Haven’t we got an old proverb to the effect that “what the eye doesn’t see, the heart doesn’t grieve over”?
When one is on one’s cocaine honeymoon, one is really, to a certain extent, superior to one’s fellows. One attacks every problem with perfect confidence. It is a combina
tion of what the French call elan and what they call insouciance.
The British Empire is due to this spirit. Our young men went out to India and all sorts of places, and walked all over everybody because they were too ignorant to realise the difficulties in their way. They were taught that if one had good blood in one’s veins, and a public school and university training to habituate one to being a lord of creation, and to the feeling that it was impossible to fail, and to not knowing enough to know when one was beaten, nothing could ever go wrong.
We are losing the Empire because we have become “sicklied o’er with the pale cast of thought”. The intellectuals have made us like “the poor cat in the adage”. The spirit of Hamlet has replaced that of Macbeth. Macbeth only went wrong because the heart was taken out of him by Macduff’s interpretation of what the witches had said.
Coriolanus only failed when he stopped to think.
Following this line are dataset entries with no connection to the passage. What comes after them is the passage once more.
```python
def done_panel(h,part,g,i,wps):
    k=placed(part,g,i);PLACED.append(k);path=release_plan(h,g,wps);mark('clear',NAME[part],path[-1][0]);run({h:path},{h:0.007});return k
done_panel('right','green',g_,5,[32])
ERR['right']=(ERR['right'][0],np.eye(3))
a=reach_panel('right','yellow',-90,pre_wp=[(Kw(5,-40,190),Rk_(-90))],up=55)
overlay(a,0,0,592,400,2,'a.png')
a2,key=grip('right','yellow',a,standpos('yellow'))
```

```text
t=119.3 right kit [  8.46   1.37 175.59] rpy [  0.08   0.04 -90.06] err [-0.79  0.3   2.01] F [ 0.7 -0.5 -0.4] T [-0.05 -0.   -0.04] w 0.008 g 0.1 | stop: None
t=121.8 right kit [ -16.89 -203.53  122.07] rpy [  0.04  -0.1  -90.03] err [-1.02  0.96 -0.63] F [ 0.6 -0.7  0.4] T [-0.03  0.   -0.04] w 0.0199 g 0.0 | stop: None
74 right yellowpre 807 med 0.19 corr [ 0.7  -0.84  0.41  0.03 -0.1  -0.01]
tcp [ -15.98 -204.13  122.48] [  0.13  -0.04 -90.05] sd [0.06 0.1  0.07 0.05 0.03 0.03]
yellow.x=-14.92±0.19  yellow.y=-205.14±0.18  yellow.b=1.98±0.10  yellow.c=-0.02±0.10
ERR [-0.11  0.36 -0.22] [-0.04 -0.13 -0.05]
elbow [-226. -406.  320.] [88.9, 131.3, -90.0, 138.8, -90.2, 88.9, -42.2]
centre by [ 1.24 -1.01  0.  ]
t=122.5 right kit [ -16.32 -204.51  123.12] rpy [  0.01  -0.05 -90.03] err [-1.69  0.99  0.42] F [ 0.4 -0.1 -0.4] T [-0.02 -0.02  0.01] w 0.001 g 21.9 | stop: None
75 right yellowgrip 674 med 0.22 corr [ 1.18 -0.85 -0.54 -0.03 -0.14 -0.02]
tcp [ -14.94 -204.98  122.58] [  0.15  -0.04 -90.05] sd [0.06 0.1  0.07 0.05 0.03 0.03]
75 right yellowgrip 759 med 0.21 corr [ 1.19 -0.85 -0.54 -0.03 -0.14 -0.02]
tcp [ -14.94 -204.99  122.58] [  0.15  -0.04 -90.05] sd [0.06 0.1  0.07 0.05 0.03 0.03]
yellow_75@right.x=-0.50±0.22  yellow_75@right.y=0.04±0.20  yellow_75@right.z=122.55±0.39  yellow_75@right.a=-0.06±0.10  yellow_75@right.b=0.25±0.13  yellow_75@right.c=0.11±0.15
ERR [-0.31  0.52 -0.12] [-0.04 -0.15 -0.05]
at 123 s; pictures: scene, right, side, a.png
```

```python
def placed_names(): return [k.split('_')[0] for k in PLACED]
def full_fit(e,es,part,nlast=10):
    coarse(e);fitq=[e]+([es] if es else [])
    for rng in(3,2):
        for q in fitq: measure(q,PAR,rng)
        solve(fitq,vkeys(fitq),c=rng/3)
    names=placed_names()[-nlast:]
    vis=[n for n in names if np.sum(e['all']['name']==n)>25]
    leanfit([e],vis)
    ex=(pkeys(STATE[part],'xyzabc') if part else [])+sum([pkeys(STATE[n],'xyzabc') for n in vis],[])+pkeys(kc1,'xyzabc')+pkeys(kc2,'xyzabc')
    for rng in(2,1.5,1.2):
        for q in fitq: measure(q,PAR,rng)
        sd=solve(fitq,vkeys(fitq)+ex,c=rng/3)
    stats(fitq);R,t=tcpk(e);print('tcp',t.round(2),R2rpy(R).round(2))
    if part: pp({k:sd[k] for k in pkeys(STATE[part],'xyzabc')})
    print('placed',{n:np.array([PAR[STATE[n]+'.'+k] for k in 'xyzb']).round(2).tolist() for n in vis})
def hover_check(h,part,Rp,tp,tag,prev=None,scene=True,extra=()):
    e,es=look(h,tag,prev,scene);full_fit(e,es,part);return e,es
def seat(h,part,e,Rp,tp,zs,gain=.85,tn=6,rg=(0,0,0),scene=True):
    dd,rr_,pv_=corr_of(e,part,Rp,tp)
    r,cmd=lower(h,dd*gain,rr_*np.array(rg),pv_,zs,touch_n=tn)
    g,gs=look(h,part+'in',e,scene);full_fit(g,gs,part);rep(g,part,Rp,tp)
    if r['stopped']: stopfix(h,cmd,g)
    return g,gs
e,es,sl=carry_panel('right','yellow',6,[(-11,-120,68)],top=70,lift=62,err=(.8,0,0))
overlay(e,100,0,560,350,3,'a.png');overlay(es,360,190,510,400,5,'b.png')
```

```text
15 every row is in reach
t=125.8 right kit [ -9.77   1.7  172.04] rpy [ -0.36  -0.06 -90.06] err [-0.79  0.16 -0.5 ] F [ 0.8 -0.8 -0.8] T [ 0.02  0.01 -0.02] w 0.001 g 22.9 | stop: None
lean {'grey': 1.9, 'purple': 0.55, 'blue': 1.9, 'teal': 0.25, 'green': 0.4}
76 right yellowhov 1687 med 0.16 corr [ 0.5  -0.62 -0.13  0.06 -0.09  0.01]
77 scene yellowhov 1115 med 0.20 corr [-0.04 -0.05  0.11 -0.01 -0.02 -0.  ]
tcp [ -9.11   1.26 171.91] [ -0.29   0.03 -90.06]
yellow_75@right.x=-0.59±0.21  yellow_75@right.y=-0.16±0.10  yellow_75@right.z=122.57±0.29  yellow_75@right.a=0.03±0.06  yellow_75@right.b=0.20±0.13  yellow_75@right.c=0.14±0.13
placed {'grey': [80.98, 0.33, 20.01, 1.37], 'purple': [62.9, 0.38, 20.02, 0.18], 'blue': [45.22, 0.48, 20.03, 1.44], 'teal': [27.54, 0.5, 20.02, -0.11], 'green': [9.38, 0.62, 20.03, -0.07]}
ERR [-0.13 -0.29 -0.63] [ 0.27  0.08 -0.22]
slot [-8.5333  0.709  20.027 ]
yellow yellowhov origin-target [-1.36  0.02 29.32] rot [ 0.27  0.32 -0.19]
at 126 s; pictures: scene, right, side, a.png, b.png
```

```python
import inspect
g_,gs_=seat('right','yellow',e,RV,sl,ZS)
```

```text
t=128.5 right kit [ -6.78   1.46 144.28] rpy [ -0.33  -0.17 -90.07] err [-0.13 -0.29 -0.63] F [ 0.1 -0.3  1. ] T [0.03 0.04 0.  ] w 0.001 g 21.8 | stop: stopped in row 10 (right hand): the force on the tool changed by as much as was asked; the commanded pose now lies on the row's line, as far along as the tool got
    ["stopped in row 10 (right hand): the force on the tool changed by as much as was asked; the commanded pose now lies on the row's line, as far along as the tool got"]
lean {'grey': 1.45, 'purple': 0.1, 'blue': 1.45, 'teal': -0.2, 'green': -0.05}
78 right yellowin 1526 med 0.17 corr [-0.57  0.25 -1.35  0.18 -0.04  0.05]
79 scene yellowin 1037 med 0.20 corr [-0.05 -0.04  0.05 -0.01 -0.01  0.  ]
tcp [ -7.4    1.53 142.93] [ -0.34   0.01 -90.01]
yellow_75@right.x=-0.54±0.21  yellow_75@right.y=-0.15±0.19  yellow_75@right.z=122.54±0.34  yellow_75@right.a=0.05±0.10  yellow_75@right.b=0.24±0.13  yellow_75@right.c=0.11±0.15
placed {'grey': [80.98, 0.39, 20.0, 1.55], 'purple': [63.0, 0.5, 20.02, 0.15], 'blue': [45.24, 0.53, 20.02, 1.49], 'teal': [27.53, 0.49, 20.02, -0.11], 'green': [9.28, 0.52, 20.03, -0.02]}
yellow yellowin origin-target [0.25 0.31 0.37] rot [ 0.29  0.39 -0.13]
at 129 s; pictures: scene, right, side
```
As the poet says, “The love of knowledge is the hate of life.”
Cocaine removes all hesitation. But our forefathers owed their freedom of spirit to the real liberty which they had won; and cocaine is merely Dutch courage. However, while it lasts, it’s all right.
Chapter IV
Au Pays De Cocaine
I can’t remember any details of our first week in Paris. Details had ceased to exist. We whirled from pleasure to pleasure in one inexhaustible rush. We took everything in our stride. I cannot begin to describe the blind, boundless beatitude of love. Every incident was equally exquisite.